As bênçãos da deusa
Sob a luz da manhã, um bafio de plantas em decomposição se elevava da água parada do pântano, que refletia mortiça a luz do sol. Gwaeddan e Agnes caminhavam a passos lentos pelos trechos de terra firme, onde cresciam touceiras de mato, a ferreira empunhando um longo bastão que parecia servir, entre outras coisas, para sondar a profundidade do alagadiço e espantar animais peçonhentos escondidos na vegetação rasteira.
- O cheiro não é bom, e a aparência pior, mas é daqui que vem o ferro que uso na minha forja - explicou a ferreira, espantando uma cobra d'água com uma varada.
Agnes não estava muito animada pela aventura. Se aquilo era parte do trabalho de Gwaeddan, ela não tinha realmente muito interesse em aprender o restante.
- E como você faz para descobrir onde está o ferro? - Indagou, imaginando que seria necessário um sexto sentido para localizar as jazidas de minério.
- Observe a água e a vegetação à sua volta - sugeriu Gwaeddan. - Grama murcha, lama avermelhada... tudo isso pode ser um sinal de que há ferro no solo.
Agnes viu um ponto próximo, ao lado de um arbusto retorcido, que parecia corresponder à descrição dada pela ferreira.
- Ali - apontou.
- Muito bem - aprovou Gwaeddan.
Aproximaram-se cautelosamente do terreno, deixando pegadas úmidas no solo encharcado. Então, a ferreira enfiou o bastão em vários pontos ao redor da árvore, conferindo a coloração da terra grudada à madeira.
- Aqui - determinou, indicando um local onde o solo era castanho-avermelhado.
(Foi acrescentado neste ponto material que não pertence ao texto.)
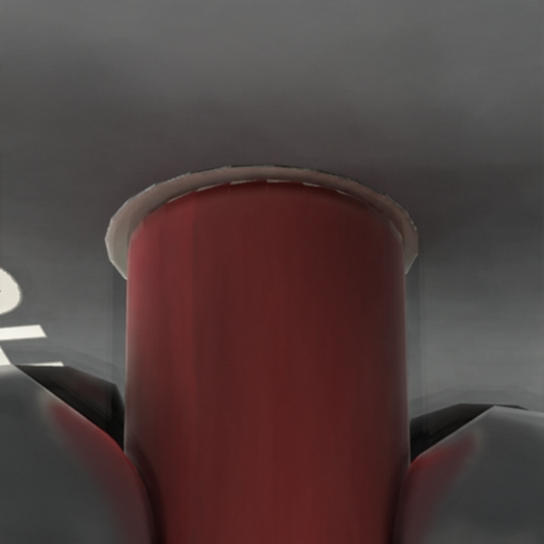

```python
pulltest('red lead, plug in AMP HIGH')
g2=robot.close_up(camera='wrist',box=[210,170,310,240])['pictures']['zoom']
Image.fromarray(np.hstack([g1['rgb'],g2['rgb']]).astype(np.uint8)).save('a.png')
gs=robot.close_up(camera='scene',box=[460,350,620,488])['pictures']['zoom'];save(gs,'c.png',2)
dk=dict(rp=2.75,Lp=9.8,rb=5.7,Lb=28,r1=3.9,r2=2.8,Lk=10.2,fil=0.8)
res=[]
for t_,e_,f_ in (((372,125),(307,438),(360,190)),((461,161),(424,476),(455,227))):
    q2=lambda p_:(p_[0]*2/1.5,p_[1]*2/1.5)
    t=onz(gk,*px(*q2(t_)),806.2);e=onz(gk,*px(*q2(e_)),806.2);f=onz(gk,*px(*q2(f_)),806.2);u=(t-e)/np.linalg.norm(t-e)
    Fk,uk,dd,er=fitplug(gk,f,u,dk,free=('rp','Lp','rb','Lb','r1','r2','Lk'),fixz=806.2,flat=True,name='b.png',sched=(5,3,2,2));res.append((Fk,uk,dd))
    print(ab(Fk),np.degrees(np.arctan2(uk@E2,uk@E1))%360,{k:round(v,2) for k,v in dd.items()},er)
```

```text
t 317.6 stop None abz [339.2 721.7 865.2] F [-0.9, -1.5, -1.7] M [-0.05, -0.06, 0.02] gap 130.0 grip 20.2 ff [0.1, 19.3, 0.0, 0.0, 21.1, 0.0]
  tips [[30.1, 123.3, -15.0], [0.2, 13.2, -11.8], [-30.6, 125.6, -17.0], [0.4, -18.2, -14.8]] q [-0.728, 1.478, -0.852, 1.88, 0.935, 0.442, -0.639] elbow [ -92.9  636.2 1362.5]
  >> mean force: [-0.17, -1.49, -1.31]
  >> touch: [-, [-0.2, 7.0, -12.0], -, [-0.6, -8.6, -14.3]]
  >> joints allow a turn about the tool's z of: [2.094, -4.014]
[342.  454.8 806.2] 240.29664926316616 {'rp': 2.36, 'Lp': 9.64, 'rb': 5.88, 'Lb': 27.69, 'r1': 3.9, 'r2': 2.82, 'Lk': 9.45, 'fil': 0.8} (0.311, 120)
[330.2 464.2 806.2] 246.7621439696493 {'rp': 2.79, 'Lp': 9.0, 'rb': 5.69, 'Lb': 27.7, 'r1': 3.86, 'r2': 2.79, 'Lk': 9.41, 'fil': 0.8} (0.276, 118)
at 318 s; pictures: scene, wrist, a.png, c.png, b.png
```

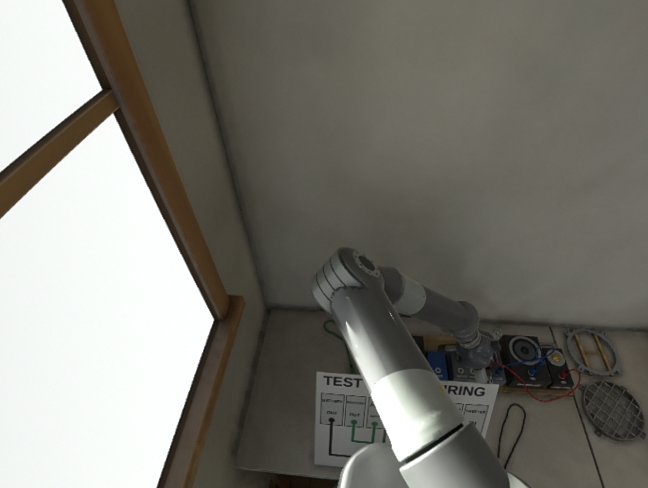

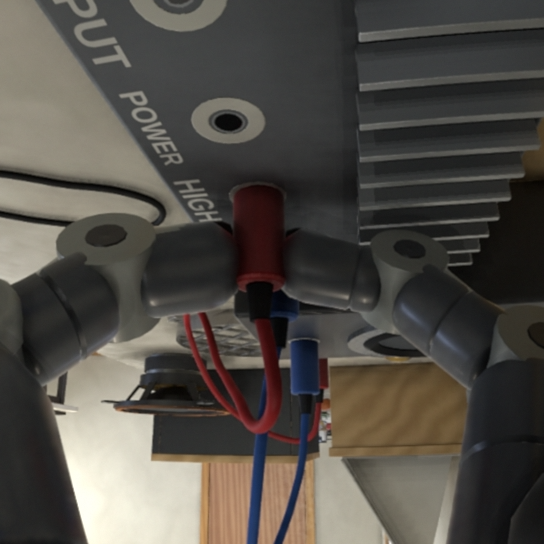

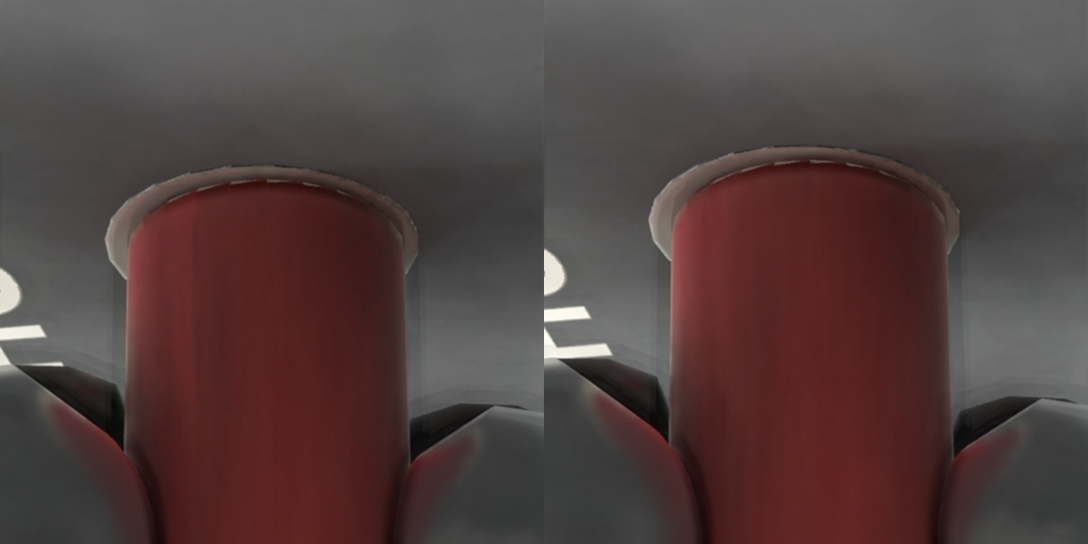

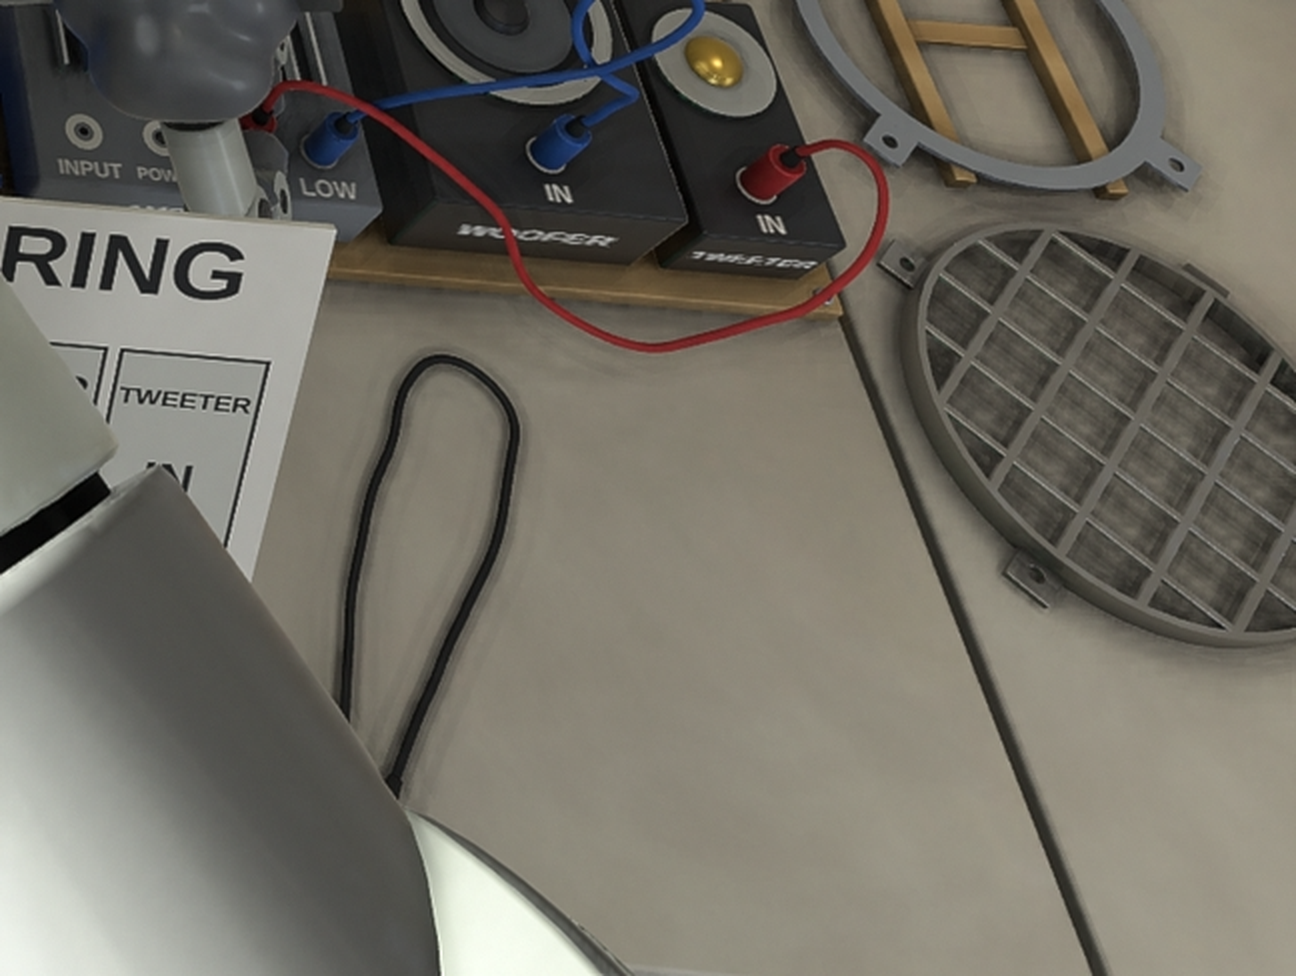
Pôs-se de cócoras, e sacando uma longa faca de cortar turfa, começou a remover camadas de solo, revelando que abaixo da terra, havia vários nódulos cor de ocre de ferro de turfeira. Ela foi sacando habilmente com a faca os nódulos menores, do tamanho de uma maçã, e os repassou à menina, que os guardou numa sacola de pano que trazia a tiracolo. Finalmente, Gwaeddan deu-se por satisfeita.
- Pronto. Isso é suficiente - avaliou a ferreira. - Que tal achou? É difícil?
- Parece bem fácil... menos a parte de ter que malhar o ferro - admitiu.
E também ter que lidar com bichos peçonhentos escondidos na vegetação, pensou. Mas achou melhor não levantar este assunto.
- E você tem que ir cada vez mais para dentro do pântano, atrás do ferro? - Indagou, subitamente apreensiva.
- Não necessariamente - redarguiu Gwaeddan. - Há um segredo em relação ao ferro do pântano, que não acontece com o ferro trazido pelos koryosaram: graças à deusa, ele se regenera.
- Como assim? - Agnes estava embatucada.
- Depois de alguns anos, o ferro cresce novamente sob a terra. E nós podemos voltar e extrair mais.
Diante do ar de incredulidade de Agnes, Gwaeddan complementou com firmeza:
- É um milagre da deusa. Minha mãe vinha exatamente a este ponto, cavar o ferro, quando eu tinha a sua idade. E agora, voltei aqui e há mais ferro para ser forjado.
Fez um gesto para as águas paradas ao redor, de onde subia um vapor malcheiroso:
- A natureza se renova.
No caminho de volta para a choupana da ferreira, Agnes imaginou se tudo o que morria no pântano não se transformava em ferro depois de algum tempo. Verbalizou o pensamento para Gwaeddan, que pareceu aprová-lo.
- Ferro e turfa, que podemos queimar nas fornalhas. Bríd é generosa, como vê.